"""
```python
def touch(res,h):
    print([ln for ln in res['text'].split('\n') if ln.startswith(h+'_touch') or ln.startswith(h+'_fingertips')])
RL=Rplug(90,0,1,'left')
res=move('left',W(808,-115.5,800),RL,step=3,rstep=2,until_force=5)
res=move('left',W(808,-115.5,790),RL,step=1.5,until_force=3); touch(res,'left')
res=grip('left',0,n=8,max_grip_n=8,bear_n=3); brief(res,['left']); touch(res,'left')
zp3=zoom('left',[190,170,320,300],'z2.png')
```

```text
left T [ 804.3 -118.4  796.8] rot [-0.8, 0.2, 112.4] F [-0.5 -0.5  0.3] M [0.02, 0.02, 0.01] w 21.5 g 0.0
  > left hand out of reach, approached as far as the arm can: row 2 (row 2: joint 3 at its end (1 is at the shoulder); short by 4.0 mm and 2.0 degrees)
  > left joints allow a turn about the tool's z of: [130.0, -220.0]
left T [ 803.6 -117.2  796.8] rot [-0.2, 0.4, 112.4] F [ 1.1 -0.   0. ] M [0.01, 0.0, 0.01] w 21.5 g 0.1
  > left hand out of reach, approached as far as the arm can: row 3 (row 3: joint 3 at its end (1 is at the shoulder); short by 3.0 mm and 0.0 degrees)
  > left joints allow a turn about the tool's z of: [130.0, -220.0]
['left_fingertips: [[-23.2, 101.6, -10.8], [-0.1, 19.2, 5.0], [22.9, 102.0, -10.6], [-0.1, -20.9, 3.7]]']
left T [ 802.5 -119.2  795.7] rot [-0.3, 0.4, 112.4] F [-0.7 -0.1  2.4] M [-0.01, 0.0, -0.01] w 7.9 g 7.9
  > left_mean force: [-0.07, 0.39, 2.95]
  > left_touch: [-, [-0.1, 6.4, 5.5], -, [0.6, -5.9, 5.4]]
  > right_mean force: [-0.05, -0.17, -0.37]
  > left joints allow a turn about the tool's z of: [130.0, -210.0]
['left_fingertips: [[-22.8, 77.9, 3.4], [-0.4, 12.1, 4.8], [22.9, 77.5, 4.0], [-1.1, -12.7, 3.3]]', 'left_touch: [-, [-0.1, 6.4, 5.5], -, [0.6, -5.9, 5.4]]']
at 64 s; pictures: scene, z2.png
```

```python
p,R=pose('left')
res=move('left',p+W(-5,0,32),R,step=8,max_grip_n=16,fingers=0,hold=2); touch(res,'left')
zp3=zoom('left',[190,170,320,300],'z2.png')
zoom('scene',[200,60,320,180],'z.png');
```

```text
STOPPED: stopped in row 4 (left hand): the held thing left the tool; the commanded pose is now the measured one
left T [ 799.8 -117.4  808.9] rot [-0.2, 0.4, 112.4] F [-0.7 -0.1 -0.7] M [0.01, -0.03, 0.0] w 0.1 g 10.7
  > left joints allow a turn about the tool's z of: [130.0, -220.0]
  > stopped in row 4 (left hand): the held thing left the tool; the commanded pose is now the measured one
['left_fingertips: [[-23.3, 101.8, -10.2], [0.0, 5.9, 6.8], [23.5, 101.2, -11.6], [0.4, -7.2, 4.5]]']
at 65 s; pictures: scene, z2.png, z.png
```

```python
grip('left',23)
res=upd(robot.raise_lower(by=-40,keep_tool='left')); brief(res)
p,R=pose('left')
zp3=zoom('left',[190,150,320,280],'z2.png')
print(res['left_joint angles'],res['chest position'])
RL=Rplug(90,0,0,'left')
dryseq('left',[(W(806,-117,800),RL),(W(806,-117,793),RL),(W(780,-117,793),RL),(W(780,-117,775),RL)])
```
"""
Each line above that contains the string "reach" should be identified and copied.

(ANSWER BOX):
  > left hand out of reach, approached as far as the arm can: row 2 (row 2: joint 3 at its end (1 is at the shoulder); short by 4.0 mm and 2.0 degrees)
  > left hand out of reach, approached as far as the arm can: row 3 (row 3: joint 3 at its end (1 is at the shoulder); short by 3.0 mm and 0.0 degrees)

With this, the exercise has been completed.